In April, Kennedy vowed to find the cause of growing rates of autism, calling it an “epidemic” that “dwarfs the COVID epidemic.”
During a Cabinet meeting, President Trump inquired about the progress, expressing urgency by stating, “The autism is such a tremendous horror show. What’s happening in our country and some other countries, but mostly our country. How are you doing?”
Kennedy assured, “We are doing very well. By September, we will make related announcements, as promised, regarding interventions that are almost certainly contributing to autism. We intend to address these matters by then.”
Kennedy, who has held longstanding beliefs that environmental factors or vaccines may be contributing to the increasing autism rates, has argued that research supporting this view has been suppressed by federal authorities. In April, he emphasized that autism prevention is crucial due to the heavy burdens it places on families and society.
“These are kids who will never pay taxes, they’ll never hold a job, they’ll never play baseball, they’ll never write a poem, they’ll never go out on a date. Many of them will never use a toilet unassisted,” Kennedy said. “Autism destroys families.”
In the meeting, Kennedy highlighted recurring points about environmental factors linked to autism, stressing the significant increase in diagnosis rates since the 1970s.
“So, there has to be something artificially causing this, meaning a drug or something.
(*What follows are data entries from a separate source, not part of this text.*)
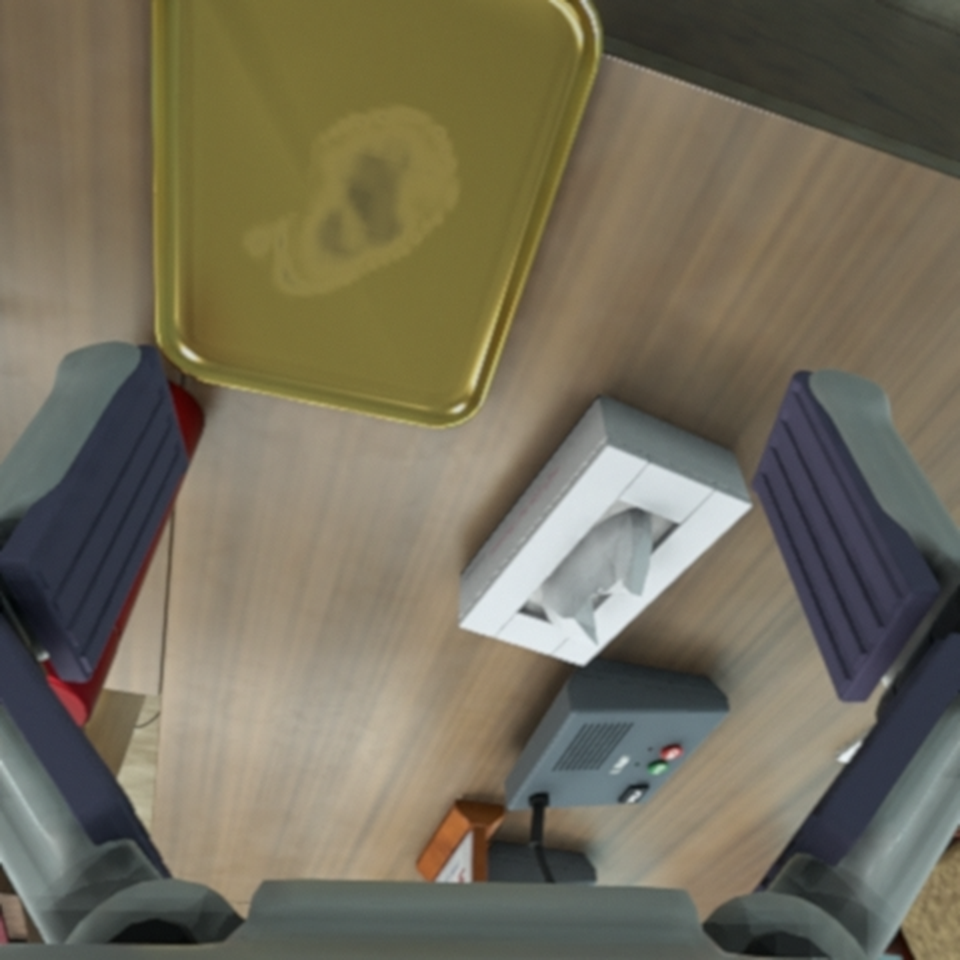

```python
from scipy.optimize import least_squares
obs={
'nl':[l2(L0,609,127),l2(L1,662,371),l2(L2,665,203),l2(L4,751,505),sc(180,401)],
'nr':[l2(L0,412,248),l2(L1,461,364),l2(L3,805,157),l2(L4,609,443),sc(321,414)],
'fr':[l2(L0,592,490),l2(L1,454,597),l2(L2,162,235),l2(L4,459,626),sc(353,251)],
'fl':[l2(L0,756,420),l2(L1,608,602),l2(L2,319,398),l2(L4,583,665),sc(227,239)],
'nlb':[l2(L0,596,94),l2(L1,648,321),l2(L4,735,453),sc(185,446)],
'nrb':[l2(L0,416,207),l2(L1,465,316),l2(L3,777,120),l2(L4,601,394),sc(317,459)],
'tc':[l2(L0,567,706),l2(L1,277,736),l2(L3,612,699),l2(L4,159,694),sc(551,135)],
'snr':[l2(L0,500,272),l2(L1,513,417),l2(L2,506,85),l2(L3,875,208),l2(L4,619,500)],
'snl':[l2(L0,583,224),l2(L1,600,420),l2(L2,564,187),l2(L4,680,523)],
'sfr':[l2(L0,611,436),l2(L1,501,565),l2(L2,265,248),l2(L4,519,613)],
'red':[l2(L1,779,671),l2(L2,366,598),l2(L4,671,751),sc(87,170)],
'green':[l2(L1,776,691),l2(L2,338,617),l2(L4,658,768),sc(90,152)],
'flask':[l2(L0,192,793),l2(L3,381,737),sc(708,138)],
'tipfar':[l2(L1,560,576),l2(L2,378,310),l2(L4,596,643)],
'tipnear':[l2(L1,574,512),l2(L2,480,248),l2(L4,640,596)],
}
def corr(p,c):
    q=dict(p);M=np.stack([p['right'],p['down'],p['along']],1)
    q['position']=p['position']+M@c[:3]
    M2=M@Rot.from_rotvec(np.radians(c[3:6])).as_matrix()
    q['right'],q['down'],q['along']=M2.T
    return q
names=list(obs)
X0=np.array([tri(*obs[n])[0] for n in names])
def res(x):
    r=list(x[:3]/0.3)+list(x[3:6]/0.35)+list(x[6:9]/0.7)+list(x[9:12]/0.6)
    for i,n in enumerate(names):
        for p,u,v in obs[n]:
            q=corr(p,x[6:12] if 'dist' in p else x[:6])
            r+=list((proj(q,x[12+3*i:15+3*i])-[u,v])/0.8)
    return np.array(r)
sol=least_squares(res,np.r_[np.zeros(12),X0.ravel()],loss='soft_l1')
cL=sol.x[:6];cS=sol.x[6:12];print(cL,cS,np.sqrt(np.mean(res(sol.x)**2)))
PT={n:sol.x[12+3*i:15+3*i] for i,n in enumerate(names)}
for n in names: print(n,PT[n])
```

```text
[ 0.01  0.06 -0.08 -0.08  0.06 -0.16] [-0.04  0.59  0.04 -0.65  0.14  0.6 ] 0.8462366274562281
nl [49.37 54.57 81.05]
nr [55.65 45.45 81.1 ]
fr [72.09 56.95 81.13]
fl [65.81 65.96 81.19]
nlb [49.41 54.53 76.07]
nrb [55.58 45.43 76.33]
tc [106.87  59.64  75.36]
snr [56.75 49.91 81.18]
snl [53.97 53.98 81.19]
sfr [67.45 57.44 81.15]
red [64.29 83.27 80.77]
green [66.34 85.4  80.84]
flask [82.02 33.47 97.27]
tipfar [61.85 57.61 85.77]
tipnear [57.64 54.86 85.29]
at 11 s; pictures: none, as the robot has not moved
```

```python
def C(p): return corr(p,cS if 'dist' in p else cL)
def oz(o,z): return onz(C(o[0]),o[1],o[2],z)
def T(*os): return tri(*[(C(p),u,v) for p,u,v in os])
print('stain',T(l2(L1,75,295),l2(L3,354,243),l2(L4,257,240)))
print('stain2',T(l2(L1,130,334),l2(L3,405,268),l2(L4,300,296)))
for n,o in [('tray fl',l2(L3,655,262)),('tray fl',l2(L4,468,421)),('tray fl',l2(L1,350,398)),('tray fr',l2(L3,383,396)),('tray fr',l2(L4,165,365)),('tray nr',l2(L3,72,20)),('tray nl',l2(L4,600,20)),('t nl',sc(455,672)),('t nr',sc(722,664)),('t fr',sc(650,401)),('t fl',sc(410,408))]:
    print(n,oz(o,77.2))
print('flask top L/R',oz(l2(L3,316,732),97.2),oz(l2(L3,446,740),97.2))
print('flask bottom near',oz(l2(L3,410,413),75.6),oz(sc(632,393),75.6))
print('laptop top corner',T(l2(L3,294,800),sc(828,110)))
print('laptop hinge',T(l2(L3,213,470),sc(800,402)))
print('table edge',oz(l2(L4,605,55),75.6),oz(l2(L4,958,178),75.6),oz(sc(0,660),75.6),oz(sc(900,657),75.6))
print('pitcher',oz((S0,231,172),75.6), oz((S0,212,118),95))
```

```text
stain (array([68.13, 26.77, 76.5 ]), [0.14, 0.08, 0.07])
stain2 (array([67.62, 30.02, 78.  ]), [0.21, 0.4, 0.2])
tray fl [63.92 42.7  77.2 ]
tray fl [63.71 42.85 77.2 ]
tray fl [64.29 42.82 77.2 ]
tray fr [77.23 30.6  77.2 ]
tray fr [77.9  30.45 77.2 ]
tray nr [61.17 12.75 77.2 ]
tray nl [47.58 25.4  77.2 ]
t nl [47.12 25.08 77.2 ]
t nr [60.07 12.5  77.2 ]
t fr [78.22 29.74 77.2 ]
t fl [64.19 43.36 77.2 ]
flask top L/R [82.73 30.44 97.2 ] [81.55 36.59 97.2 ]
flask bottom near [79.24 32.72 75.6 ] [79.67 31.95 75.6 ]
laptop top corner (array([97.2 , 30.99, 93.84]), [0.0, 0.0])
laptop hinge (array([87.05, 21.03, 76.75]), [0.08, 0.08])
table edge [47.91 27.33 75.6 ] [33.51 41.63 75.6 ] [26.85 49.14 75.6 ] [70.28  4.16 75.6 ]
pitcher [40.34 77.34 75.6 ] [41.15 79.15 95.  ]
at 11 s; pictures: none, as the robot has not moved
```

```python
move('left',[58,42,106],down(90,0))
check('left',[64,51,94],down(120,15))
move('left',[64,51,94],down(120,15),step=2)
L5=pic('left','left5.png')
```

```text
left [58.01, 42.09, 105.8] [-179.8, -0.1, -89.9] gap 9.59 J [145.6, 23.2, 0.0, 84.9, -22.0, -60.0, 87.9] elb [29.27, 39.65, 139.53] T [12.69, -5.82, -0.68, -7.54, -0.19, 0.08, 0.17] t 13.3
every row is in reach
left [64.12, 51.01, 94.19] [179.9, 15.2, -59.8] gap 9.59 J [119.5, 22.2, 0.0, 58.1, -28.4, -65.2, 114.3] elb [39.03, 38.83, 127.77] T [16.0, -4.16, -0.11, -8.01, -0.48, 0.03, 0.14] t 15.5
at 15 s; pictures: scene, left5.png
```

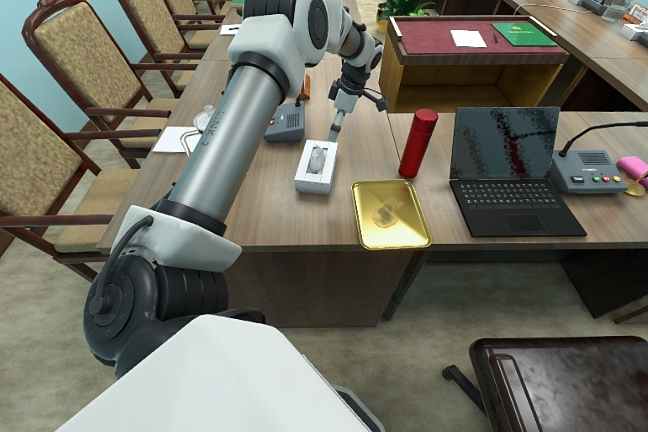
And I know you’re looking very strongly at different things, and I hope you can come out with that as soon as possible,” Trump said.
According to the Centers for Disease Control and Prevention, 1 in 31 children and 1 in 45 adults in the U.S. have autism, significantly higher than the 1 in 150 rate just a few decades ago. But according to experts, this is more likely due to autism detection improving since the diagnosis was first developed and the criteria broadening over the years. The first time someone was diagnosed with autism was in 1943.
“Rates of autism without intellectual disability, that is increasing faster than diagnoses of autism with intellectual disability, which shows that if that group that would have been missed in the past that is making up the larger portion of the increase in diagnoses,” Zoe Gross, director of advocacy at the Autistic Self Advocacy Network, told The Hill in June.